Sunday, August 22, 2021

Elimelekh and Zusia

 One night while the brothers were still leading a deliberately anonymous and restless existence, they were stranded at a village inn where a wedding was being celebrated.

Excited by the wine and noise, a band of ruffians, eager for new distractions, decided to have some fun with the two uninvited guests huddled in a dark corner behind the hearth. For no particular reason , Zusia was the one they grabbed. They made him twirl and stumble and let the blows rain on him before letting him go. An hour later they started all over. And so it went until late into night.
“Why does it have to be you, always you?” whispered Elimelekh.
“Such is the will of God” Zusia groaned weakly.
“I have an idea. Let us change places. They are too drunk to notice. You’ll see, next time they’ll take me- you’ll be able to rest.”
He was wrong. For at this very moment one of the drunkards cried out, “But there are two of them! And it is always the same we honour with our company! That is not good, that’s not right! Let’s take a look at his friend....”
Later, Zusia told his brother; “You see? It isn’t up to us; we are powerless. Everything is written.”

*

All his life Elimelekh aspired to fulfill himself through suffering, which taunted him by eluding him. Whereas Zusia, constantly beaten by life and tormented by Him who gives life, considered himself to be the happiest of men.

*
 
“Zusia, how can you thank the Lord?
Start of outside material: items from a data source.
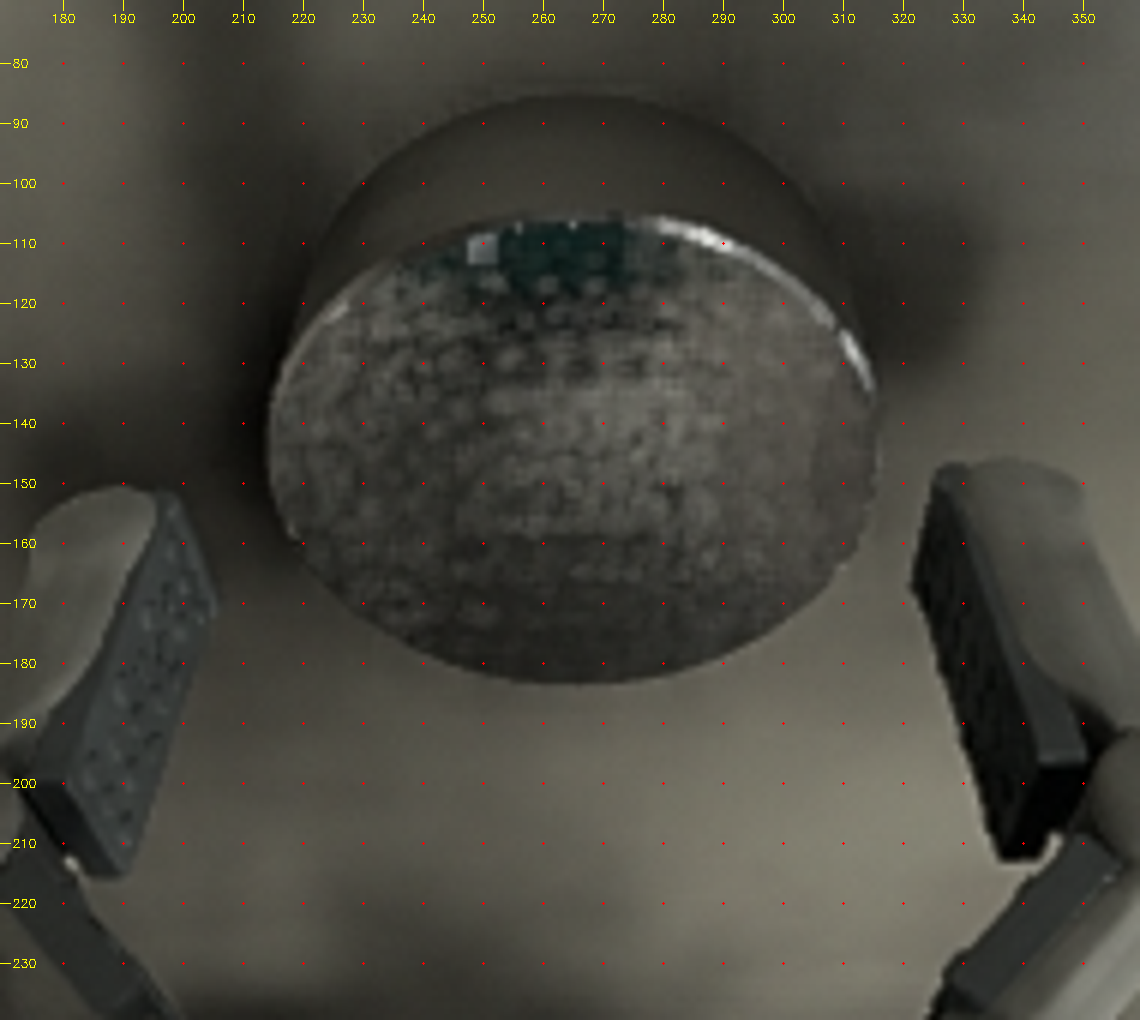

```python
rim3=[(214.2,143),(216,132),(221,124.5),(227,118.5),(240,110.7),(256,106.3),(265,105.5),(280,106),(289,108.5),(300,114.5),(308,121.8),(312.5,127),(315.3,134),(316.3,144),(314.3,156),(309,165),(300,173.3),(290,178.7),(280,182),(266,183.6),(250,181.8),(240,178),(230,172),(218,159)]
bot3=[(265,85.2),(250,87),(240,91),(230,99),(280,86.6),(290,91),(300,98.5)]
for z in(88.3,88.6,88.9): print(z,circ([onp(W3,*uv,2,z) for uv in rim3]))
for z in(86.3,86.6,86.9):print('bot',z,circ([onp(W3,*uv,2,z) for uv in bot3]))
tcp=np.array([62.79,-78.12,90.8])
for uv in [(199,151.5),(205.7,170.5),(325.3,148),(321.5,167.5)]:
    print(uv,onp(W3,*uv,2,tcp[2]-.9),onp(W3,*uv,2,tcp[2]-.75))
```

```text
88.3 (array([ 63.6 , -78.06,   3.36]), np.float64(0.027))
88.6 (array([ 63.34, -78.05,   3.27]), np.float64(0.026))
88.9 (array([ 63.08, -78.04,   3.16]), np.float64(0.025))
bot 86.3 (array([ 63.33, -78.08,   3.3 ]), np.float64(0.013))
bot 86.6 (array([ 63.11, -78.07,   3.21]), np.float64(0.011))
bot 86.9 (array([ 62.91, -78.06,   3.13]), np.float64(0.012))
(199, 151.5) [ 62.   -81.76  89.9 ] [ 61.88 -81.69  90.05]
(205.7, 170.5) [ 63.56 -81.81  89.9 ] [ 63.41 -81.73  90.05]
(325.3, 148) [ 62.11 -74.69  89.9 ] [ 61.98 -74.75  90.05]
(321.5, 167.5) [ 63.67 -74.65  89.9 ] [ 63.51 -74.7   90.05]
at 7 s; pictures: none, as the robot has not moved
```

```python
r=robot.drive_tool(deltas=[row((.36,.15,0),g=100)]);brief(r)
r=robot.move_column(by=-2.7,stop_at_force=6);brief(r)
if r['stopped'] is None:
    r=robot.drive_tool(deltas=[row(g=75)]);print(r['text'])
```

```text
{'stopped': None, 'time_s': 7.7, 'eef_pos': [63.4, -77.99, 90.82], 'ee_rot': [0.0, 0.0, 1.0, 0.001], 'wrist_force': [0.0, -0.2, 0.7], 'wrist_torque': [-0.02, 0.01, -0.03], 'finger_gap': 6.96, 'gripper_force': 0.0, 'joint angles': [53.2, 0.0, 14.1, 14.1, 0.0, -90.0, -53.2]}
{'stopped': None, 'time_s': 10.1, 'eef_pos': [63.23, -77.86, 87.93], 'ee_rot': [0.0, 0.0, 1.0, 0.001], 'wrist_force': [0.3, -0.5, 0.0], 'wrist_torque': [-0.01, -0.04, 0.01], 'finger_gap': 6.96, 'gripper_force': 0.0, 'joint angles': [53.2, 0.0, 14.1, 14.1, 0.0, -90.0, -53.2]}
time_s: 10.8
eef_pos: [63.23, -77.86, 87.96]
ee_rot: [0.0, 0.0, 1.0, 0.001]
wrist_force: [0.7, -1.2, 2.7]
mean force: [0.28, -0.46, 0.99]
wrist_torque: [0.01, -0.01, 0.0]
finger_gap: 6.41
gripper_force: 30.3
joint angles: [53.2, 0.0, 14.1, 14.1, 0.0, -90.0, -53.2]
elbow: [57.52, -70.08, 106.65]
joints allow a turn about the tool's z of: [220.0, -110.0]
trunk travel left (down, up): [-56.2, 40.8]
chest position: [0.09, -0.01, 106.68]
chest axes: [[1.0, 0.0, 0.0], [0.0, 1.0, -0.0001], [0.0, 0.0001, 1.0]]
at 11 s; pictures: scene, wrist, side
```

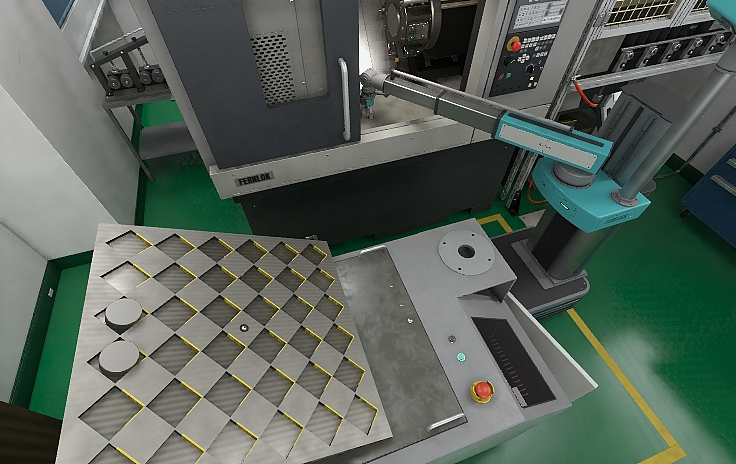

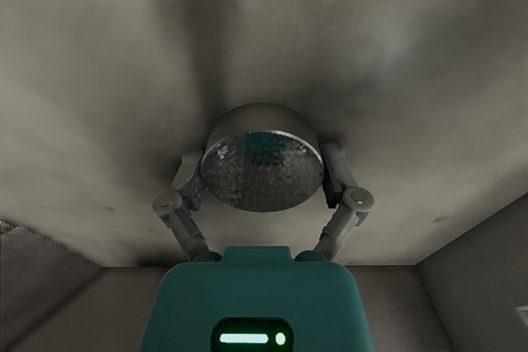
What about your suffering?”
“My suffering?” asked Zusia amazed, “Who is suffering? Not I. I am happy. Zusia is happy to live in the world that God blessed be He, created. Zusia lacks nothing, needs nothing. Everything he wants , Zusia has, and his heart is filled with gratitude.”
He had not even understood the question. On another occasion he nevertheless felt it necessary to explain the problem of good and evil, and he did it in his inimitable way: “True, suffering exists. Like everything it too comes from God. Why does it exist? I’ll tell you: man is too weak to accept or absorb divine charity, which is absolute. For that reason, and that reason alone, does God cover it with the veil that is pain.”
In his extreme naïveté, he simply could not conceive of anything in creation not testifying to God’s mercy. Unhappiness he dismissed as a figment of the mind. Wounds were opened only to be healed. When his own wife made his life miserable , he showed her his pillow, drenched with tears, and she repented and became good. No tear is in vain, no prayer goes unheard. If woman can be moved, would God remain inflexible? Man has no reason to complain.

*

He came to an inn and noticed birds in a cage Naturally he freed them. And naturally the innkeeper thought otherwise—and gave him a lesson without words. No matter , here was Zusia, back on the road, his body aching but his spirits high, carefree and deliriously happy. Man is made to be happy, even when his tormented flesh cries out in pain.